3. Eric Heiden: The first person to win five gold medals in a single Olympics was cool because he insisted he wasn’t. Just try to be invisible to the world when you wrap speedskater’s tights around a 32-inch waist and 27-inch thighs on the way to history, but that was Heiden’s intent at Lake Placid. He genuinely thought he was a regular guy. “Heck, gold medals, what can you do with them?” Heiden said three decades ago. “When I get old, maybe I could sell them if I need the money.” Not that he needs to now that he’s a doctor in Utah.
4. Elroy Hirsch: OK, so he played just one season for the Badgers. But Crazylegs was able to parlay his incredibly cool running style all the way to the NFL and Hollywood, where he starred in his own biopic. Not bad for a kid from Wausau. In 1957, Hirsch played the role of the pilot in the airline disaster movie, “Zero Hour!” Twenty-three years later, three screenwriters from Milwaukee parodied the film with the megahit “Airplane!” And who played the co-pilot? Kareem-Abdul Jabbar. Now that’s cool.
5. Gorman Thomas: If the ’82 Brewers were the Beatles to this town, Stormin’ Gorman was its Lennon, sideburns and all. If Thomas hadn’t been born to hit a baseball 400 feet and crash into center-field walls, he could’ve been Eli Wallach opposite Clint Eastwood in “The Good, the Bad and the Ugly.” If Thomas had played a rogue cop in an ’80s action movie, you would’ve given up on the spot and handcuffed yourself.
6. Mickey Crowe: One of this state’s greatest high school basketball players, Crowe had the ultracool Pete Maravich look down in the mid-’70s. He could score like Pistol Pete, too, 41 points a game as a senior without the three-pointer for St. Nazianz JFK Prep. Even the name of his school was cool.

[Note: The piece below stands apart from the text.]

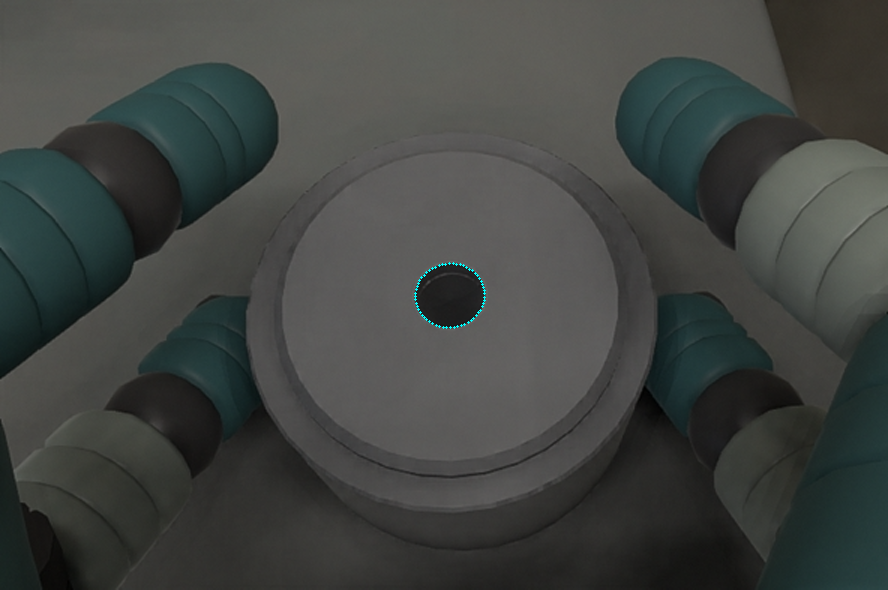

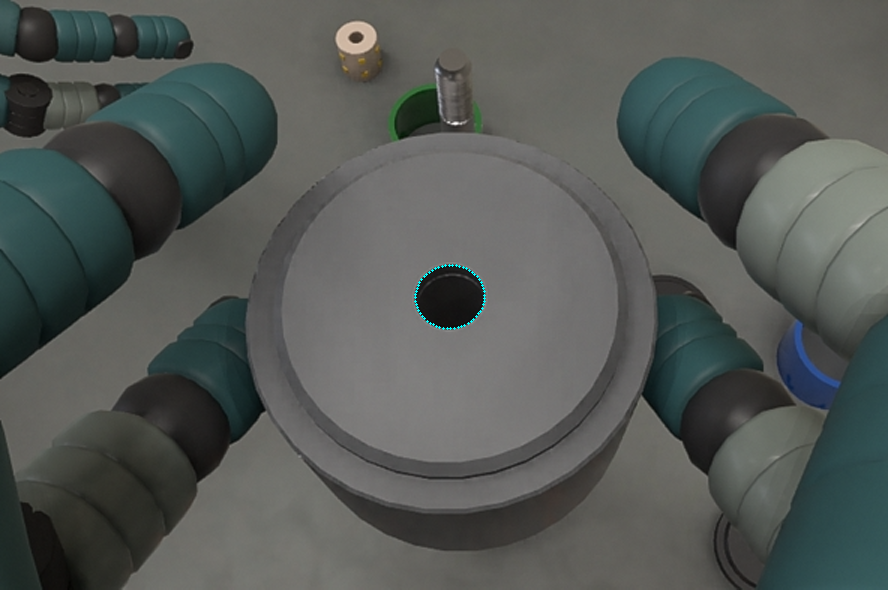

Plus, he had the proper relaxed perspective on defense. “People were coming to the games to see how many points I could score,” Crowe once told insidewisconsinsports.com. “I couldn’t do it on the bench with five fouls.”
7. Maurice Lucas: Everything about those great ’70s Marquette teams was cool, but Lucas majored in cool. He radiated cool. He was so cool that people called him “The Enforcer” and he didn’t even like to fight. He’d just knock opponents out to be done with it. He played for the coolest pro team ever, the Spirits of St. Louis, and won a championship with the ’77 Portland Trail Blazers. Lucas died a few months ago at the age of 58, may he rest in peace.

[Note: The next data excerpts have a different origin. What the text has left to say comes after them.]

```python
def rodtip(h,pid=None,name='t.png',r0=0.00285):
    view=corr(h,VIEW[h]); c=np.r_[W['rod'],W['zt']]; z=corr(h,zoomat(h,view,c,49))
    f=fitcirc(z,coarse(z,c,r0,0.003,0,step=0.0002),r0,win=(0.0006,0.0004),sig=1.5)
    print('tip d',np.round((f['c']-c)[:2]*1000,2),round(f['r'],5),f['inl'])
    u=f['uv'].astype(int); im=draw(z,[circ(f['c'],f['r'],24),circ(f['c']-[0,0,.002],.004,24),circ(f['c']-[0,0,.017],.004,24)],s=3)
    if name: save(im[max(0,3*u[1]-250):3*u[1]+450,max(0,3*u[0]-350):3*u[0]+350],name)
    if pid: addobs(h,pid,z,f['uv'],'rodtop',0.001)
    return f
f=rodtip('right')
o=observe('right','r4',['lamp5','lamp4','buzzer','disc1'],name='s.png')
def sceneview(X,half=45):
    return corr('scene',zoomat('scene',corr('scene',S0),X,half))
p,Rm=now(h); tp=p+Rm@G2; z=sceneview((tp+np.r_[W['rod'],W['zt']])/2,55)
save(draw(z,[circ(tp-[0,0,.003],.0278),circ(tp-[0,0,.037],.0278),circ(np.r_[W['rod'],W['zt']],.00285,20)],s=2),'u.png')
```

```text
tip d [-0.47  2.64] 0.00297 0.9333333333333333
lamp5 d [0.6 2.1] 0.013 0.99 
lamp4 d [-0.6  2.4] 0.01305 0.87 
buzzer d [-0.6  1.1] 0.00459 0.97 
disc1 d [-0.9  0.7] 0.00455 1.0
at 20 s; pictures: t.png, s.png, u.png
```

8. Sam Cassell: Cartoon-character cool. After getting ejected in Washington for punting the ball off the scoreboard, Cassell was on his way to a party 10 minutes later wearing a fur coat and a floppy hat. Sammy didn’t care if the sun was shining. Didn’t care if it came up, either, which is a cool way to live. He was terminally happy and could talk smack like nobody’s business, yet there wasn’t a malicious bone in his body.
9. Ted Simmons: He grew his hair in the late ’60s and early ’70s when a lot of baseball players had the Pete Rose flap-top thing going. He read books. He did crosswords in the clubhouse. He had that Cool Hand Luke kind of rugged individualism about him. That he’s not in the Hall of Fame isn’t cool.
10. Brett Favre: Recent events have caused No. 4 to tumble eight or nine spots. But even with all the big piles he has stepped into of late, you’ve got to admit the guy was pretty cool there for a while.